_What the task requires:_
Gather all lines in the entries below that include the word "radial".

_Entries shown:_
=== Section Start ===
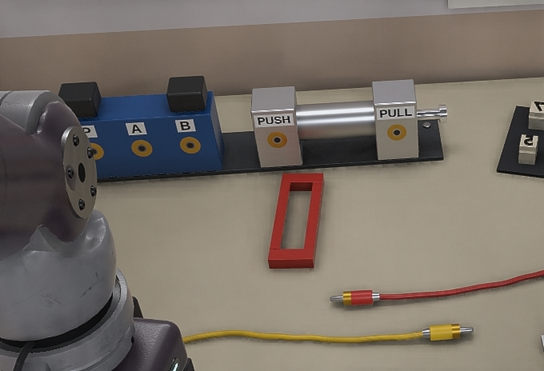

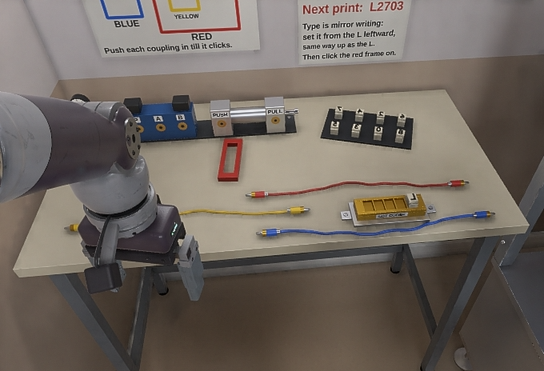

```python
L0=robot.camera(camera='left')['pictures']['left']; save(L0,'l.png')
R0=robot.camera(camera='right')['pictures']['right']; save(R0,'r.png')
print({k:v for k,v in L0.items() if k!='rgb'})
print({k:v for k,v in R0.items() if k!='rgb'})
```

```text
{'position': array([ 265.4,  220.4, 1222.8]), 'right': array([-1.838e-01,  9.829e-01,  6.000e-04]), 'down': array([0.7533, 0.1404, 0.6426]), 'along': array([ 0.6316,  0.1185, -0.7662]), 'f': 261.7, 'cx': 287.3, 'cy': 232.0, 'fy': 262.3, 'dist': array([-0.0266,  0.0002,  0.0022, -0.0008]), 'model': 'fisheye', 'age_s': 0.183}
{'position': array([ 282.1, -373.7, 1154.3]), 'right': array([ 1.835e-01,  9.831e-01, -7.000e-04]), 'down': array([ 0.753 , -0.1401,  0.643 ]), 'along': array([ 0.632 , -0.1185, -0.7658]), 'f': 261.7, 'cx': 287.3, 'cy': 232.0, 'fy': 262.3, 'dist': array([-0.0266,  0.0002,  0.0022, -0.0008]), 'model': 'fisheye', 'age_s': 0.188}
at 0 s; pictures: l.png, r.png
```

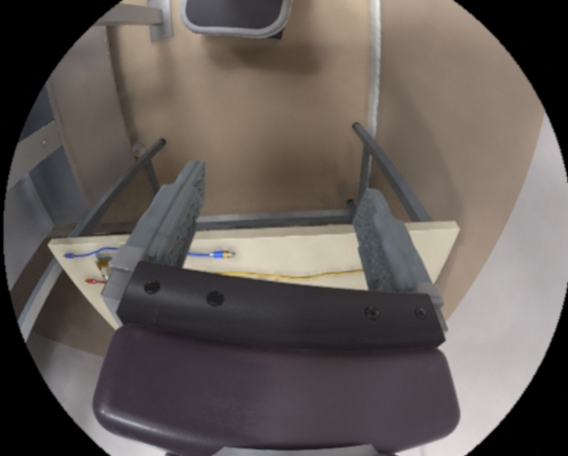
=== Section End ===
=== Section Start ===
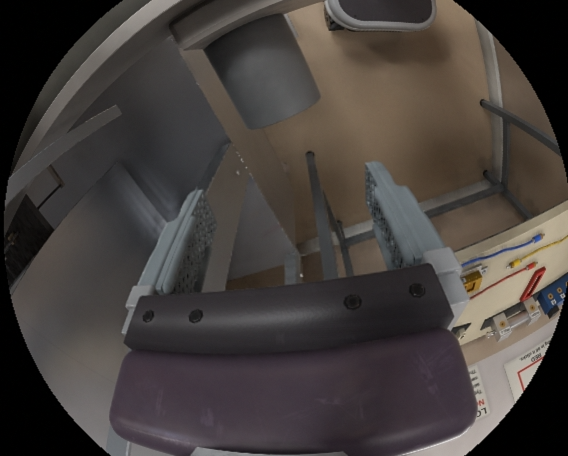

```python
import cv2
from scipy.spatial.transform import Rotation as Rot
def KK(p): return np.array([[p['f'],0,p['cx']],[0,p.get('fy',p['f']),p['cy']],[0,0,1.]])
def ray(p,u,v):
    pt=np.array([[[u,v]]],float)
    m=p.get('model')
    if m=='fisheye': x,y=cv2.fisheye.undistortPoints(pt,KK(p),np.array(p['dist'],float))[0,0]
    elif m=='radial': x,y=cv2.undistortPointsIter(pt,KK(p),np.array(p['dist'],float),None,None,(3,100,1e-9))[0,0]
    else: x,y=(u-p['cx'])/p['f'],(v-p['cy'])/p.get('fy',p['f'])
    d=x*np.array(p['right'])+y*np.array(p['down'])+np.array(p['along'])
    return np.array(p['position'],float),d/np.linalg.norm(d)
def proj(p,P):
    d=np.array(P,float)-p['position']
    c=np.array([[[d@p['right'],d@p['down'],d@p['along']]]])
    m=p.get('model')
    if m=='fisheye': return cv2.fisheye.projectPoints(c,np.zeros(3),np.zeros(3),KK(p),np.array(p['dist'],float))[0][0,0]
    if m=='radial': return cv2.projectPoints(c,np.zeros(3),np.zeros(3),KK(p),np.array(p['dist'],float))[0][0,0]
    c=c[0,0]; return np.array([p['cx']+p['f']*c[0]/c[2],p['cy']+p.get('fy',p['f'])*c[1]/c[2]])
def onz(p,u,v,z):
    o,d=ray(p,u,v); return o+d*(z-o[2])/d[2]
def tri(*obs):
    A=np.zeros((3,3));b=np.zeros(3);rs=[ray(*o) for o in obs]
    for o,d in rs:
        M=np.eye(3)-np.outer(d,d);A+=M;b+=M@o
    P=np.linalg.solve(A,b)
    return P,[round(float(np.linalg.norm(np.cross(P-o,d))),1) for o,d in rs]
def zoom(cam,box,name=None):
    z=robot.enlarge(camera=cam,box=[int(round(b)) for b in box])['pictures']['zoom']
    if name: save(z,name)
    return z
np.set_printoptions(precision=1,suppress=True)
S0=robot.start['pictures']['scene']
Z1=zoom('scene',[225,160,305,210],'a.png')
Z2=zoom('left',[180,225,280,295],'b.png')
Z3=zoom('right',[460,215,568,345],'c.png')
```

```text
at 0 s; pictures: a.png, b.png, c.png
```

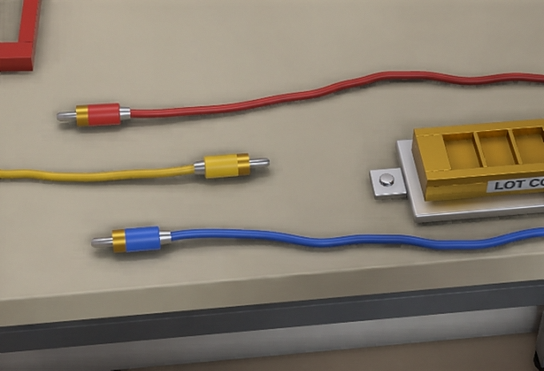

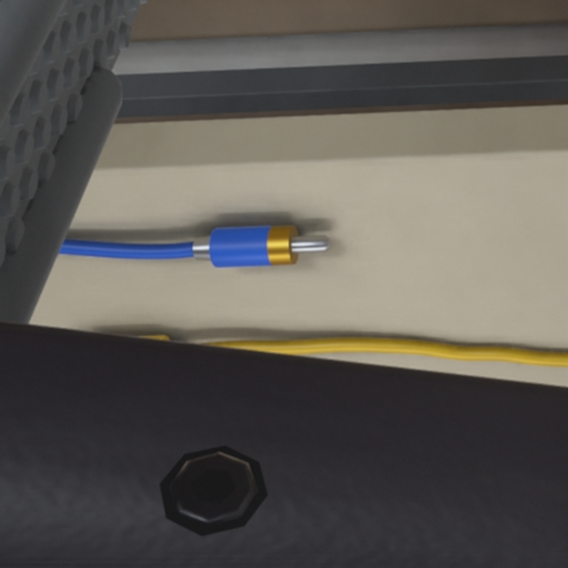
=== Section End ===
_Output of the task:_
    elif m=='radial': x,y=cv2.undistortPointsIter(pt,KK(p),np.array(p['dist'],float),None,None,(3,100,1e-9))[0,0]
    if m=='radial': return cv2.projectPoints(c,np.zeros(3),np.zeros(3),KK(p),np.array(p['dist'],float))[0][0,0]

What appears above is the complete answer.